A Frontline View: Introducing Middle Metrics
Project, business, and technical leadership have historically had two views of productivity: project-level and organizational-level. Tooling and products available help manage or visualize tasks on a granular level or reveal high-level team and project health. As important as these two views are, they do not help the frontline engineering manager. As involved as engineering managers are in the planning of projects and the evaluation of teams, their day-to-day work mostly requires them to clearly see what is going on in the short-term in order to improve long-term outcomes. Unfortunately, the tooling available to them does not give them this view. The project management tools offer too much granularity creating an overload of data, and the health trackers are too high-level. The gap is in the middle. Front-line engineering managers seek the centralization of disparate data found on separate project management and development tools or middle metrics.
Middle Metrics strike the balance of granularity and oversight to help managers make decisions every day that improve the long-term health and metrics that the industry tracks. These middle metrics are notoriously difficult to gather, organize, and synthesize — perhaps why there are so few efficient solutions to this problem.
We have identified the major middle metrics as follows:
- Stale Issues: Checking change in progress to today’s date
- Spike in Comments: # of comments in 24 hours
- Spike in Progress: # of in progress issues increased substantially in the last 24 hours
- Unblocked Issue: if a blocking issue is completed, the issue that was blocked becomes unblocked
- Added Scope: work added during a sprint or work cycle that was unplanned
- Actual Work Time: time available for individual contributors to code
- Recycled Issue: Issue that was carried over from the last sprint or work cycle
These middle metrics bring nuance and context to higher-level metrics such as delivery lead time, deployment frequency, time to restore service, and change fail rate. By enabling engineering managers to have a better grasp of the frontline day-to-day, it is now possible to improve these higher-level metrics by addressing and troubleshooting issues in real-time.
Middle Metrics pave the way for increased team productivity by serving as the bridge between granular project management and high-level project health.
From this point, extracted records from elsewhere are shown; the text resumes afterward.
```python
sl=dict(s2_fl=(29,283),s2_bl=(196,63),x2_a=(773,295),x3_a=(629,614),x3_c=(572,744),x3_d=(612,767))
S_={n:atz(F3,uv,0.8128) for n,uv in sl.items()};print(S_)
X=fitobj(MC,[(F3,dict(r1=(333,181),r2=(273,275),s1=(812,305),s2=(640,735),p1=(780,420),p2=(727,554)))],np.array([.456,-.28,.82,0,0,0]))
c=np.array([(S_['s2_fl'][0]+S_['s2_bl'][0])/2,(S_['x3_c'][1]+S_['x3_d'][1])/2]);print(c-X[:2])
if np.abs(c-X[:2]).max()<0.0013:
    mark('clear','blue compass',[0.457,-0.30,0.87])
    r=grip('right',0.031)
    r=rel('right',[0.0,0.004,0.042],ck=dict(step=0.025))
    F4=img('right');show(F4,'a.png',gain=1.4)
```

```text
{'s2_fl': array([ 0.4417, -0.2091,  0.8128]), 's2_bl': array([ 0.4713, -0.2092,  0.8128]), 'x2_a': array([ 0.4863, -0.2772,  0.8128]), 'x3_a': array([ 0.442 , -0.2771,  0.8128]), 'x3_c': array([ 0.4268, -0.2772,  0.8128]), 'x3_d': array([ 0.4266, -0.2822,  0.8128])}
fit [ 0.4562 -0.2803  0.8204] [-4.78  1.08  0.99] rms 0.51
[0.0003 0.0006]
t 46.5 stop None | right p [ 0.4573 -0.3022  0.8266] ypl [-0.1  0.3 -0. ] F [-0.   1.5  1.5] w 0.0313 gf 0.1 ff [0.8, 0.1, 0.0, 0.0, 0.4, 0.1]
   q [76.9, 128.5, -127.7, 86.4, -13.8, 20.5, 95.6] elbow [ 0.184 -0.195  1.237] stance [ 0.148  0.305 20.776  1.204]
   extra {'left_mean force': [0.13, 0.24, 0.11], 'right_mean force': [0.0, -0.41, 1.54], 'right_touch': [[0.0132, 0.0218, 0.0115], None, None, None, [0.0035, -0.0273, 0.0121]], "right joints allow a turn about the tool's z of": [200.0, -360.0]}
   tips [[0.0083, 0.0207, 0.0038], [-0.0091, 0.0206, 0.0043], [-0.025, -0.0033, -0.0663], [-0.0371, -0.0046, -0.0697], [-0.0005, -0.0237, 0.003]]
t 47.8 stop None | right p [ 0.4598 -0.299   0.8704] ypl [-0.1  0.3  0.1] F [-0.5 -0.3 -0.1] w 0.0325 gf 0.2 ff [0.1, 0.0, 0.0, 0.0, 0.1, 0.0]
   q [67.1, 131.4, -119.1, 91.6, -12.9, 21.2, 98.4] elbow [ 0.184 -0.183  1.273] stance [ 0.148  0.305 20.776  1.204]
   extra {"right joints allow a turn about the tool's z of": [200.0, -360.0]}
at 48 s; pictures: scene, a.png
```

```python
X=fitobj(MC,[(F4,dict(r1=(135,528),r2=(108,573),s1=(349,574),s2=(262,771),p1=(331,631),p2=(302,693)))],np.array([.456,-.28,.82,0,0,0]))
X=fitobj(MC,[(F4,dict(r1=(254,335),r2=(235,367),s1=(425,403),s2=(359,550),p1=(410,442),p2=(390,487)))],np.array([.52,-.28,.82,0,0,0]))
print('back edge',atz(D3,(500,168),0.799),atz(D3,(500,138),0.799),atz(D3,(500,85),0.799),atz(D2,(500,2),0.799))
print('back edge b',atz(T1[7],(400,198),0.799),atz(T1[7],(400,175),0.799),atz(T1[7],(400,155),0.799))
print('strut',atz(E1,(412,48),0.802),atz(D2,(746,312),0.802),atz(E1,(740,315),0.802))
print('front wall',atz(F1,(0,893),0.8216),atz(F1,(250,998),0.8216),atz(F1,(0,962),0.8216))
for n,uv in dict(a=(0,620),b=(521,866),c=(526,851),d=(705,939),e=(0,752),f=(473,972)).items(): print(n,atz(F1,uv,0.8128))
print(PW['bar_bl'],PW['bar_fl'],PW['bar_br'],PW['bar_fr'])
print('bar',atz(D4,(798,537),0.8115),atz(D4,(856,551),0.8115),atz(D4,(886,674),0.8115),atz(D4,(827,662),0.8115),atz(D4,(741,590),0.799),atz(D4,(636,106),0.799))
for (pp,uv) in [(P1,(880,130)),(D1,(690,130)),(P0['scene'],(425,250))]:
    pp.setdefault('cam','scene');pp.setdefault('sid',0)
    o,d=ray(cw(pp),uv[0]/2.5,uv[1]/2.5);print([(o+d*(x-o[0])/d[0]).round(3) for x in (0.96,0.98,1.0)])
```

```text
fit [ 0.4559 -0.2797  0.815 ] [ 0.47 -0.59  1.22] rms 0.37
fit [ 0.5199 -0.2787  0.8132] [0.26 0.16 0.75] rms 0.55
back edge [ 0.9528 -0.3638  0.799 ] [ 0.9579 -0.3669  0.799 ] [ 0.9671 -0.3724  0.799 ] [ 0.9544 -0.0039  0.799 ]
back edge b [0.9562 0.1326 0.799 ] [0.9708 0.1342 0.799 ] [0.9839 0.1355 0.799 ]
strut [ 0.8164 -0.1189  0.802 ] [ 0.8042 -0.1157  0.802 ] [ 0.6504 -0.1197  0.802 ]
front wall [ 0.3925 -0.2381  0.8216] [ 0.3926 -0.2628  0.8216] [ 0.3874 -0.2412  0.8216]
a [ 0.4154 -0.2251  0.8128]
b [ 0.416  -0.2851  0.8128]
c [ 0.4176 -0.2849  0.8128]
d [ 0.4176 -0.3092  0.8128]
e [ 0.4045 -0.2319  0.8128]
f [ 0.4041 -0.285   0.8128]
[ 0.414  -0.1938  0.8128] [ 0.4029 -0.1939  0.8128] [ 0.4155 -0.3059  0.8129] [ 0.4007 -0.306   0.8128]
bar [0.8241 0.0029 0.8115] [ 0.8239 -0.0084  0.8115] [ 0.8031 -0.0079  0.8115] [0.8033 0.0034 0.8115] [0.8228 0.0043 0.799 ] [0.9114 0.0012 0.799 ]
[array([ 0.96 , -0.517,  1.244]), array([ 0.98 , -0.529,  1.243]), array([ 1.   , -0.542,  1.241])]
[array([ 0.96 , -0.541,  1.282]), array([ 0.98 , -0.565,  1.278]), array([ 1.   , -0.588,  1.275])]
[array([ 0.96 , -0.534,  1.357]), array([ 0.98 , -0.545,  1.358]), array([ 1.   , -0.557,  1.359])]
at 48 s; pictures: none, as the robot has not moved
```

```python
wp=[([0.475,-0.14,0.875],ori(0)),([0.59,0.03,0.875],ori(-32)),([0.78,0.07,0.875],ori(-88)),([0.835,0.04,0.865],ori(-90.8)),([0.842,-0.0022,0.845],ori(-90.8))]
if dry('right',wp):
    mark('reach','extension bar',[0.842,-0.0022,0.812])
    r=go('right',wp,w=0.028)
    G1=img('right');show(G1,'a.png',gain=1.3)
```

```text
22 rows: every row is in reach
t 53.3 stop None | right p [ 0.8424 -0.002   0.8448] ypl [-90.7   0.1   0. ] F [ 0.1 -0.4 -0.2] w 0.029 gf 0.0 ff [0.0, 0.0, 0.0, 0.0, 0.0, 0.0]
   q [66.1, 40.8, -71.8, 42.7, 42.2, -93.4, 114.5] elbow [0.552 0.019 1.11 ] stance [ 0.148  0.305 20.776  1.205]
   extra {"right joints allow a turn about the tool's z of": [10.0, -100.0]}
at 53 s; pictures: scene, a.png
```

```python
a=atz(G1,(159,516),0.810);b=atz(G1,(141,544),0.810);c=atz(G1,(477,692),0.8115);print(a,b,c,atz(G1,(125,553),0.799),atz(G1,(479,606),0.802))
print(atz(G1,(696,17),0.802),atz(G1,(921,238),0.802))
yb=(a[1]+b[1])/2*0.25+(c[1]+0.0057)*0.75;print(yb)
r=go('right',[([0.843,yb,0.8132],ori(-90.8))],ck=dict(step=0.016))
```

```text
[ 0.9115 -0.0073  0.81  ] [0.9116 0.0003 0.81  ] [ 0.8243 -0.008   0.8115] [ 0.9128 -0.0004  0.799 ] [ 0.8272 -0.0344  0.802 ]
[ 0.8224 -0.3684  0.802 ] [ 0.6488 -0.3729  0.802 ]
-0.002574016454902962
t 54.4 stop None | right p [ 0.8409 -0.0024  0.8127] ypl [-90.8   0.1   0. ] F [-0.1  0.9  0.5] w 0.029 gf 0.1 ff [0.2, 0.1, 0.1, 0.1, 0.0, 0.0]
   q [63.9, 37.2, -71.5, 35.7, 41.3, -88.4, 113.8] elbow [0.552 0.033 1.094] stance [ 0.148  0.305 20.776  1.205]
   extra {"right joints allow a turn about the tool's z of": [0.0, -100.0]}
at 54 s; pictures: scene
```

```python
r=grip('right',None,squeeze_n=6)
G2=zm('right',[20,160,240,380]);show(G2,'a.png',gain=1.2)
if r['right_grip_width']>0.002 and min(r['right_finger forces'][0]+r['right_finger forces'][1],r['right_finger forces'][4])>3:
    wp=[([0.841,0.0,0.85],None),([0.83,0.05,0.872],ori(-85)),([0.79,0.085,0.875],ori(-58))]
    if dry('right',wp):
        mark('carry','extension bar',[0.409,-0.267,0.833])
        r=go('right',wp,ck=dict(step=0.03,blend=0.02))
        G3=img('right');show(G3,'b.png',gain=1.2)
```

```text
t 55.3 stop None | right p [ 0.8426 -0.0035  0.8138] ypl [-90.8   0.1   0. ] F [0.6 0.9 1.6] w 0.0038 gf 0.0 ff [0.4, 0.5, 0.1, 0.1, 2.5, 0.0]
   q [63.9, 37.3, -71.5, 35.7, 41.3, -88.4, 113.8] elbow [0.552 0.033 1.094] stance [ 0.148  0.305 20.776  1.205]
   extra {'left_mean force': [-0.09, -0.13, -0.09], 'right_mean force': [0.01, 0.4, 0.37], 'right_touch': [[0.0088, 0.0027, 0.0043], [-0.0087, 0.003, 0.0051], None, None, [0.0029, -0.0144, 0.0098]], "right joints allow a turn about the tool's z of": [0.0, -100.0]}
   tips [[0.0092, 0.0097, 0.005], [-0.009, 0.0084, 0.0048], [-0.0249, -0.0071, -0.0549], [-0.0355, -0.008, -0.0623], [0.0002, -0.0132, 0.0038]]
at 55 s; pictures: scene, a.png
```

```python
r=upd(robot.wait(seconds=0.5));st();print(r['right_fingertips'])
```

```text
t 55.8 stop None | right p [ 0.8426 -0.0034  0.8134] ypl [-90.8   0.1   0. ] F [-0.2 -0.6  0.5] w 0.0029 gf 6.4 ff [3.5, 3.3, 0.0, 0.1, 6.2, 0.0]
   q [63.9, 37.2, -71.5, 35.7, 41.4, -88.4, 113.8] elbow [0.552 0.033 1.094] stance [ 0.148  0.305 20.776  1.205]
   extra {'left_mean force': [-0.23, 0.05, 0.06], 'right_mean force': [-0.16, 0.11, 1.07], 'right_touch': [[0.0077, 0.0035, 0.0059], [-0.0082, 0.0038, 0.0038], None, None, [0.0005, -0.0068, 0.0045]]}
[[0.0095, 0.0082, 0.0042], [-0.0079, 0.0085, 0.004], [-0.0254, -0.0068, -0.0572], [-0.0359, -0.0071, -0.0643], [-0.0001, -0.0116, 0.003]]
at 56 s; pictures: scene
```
Empathetic Managers & Mission-Driven Team Members
The final, and arguably most important principle in Team-centric Productivity is about people. We believe there are two sides to this coin: empathetic managers and mission-driven individual contributors. Empathetic managers foster generative team cultures by creating psychological safety, collaboration, and meaning within their teams. They take the time to understand their team members, carve out time for them, and hold the organization accountable for their success. Mission-Driven Team Members are those that believe in the “why” of their work, and work towards that “why” regardless of the tasks and pain that might be required to achieve the greater purpose. They know that by putting the mission and team before themselves, they accomplish their individual objectives.
Conclusion
Team-centric productivity combines the proven and predictive benefits of researched insights with the intuition and instincts of the industry’s top managers. As a result, managers gain the ability to ask the right questions, more easily remove blockers, facilitate better communication, and foster more positive, higher-performing teams. They’ll be able to clearly see what’s going on and because of that visibility, plan ahead more effectively. As software development continues to evolve, our systems of measuring will as well. We believe that the combination of generative cultures, positive teams, and middle metrics will help pave the way towards more equitable and effective engineering.